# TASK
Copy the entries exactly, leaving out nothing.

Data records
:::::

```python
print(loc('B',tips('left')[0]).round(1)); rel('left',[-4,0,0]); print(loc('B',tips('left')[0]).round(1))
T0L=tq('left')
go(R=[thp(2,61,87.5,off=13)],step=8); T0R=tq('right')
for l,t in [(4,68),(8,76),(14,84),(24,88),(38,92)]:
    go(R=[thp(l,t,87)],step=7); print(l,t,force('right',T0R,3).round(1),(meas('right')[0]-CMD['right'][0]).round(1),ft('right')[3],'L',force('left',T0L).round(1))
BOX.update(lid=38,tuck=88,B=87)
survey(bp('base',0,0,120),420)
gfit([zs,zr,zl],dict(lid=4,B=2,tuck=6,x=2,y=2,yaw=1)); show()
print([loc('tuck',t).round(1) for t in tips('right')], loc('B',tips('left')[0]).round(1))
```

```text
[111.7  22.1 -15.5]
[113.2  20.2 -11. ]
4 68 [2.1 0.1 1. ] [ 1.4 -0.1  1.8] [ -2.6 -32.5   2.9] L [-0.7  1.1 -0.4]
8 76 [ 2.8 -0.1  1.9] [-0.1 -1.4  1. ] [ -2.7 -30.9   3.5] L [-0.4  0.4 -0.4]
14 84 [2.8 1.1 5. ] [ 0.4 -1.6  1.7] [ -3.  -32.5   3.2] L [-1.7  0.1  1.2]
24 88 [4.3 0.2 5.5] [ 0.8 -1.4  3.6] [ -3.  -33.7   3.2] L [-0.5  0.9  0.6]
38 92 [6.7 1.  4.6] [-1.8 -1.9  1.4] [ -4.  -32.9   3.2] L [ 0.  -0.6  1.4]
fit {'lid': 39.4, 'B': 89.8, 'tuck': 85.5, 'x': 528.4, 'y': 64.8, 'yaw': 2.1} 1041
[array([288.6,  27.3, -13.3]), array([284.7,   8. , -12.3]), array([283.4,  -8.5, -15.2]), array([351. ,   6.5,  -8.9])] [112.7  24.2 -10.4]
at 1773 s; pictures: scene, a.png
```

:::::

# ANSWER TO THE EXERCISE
```python
print(loc('B',tips('left')[0]).round(1)); rel('left',[-4,0,0]); print(loc('B',tips('left')[0]).round(1))
T0L=tq('left')
go(R=[thp(2,61,87.5,off=13)],step=8); T0R=tq('right')
for l,t in [(4,68),(8,76),(14,84),(24,88),(38,92)]:
    go(R=[thp(l,t,87)],step=7); print(l,t,force('right',T0R,3).round(1),(meas('right')[0]-CMD['right'][0]).round(1),ft('right')[3],'L',force('left',T0L).round(1))
BOX.update(lid=38,tuck=88,B=87)
survey(bp('base',0,0,120),420)
gfit([zs,zr,zl],dict(lid=4,B=2,tuck=6,x=2,y=2,yaw=1)); show()
print([loc('tuck',t).round(1) for t in tips('right')], loc('B',tips('left')[0]).round(1))
```

```text
[111.7  22.1 -15.5]
[113.2  20.2 -11. ]
4 68 [2.1 0.1 1. ] [ 1.4 -0.1  1.8] [ -2.6 -32.5   2.9] L [-0.7  1.1 -0.4]
8 76 [ 2.8 -0.1  1.9] [-0.1 -1.4  1. ] [ -2.7 -30.9   3.5] L [-0.4  0.4 -0.4]
14 84 [2.8 1.1 5. ] [ 0.4 -1.6  1.7] [ -3.  -32.5   3.2] L [-1.7  0.1  1.2]
24 88 [4.3 0.2 5.5] [ 0.8 -1.4  3.6] [ -3.  -33.7   3.2] L [-0.5  0.9  0.6]
38 92 [6.7 1.  4.6] [-1.8 -1.9  1.4] [ -4.  -32.9   3.2] L [ 0.  -0.6  1.4]
fit {'lid': 39.4, 'B': 89.8, 'tuck': 85.5, 'x': 528.4, 'y': 64.8, 'yaw': 2.1} 1041
[array([288.6,  27.3, -13.3]), array([284.7,   8. , -12.3]), array([283.4,  -8.5, -15.2]), array([351. ,   6.5,  -8.9])] [112.7  24.2 -10.4]
at 1773 s; pictures: scene, a.png
```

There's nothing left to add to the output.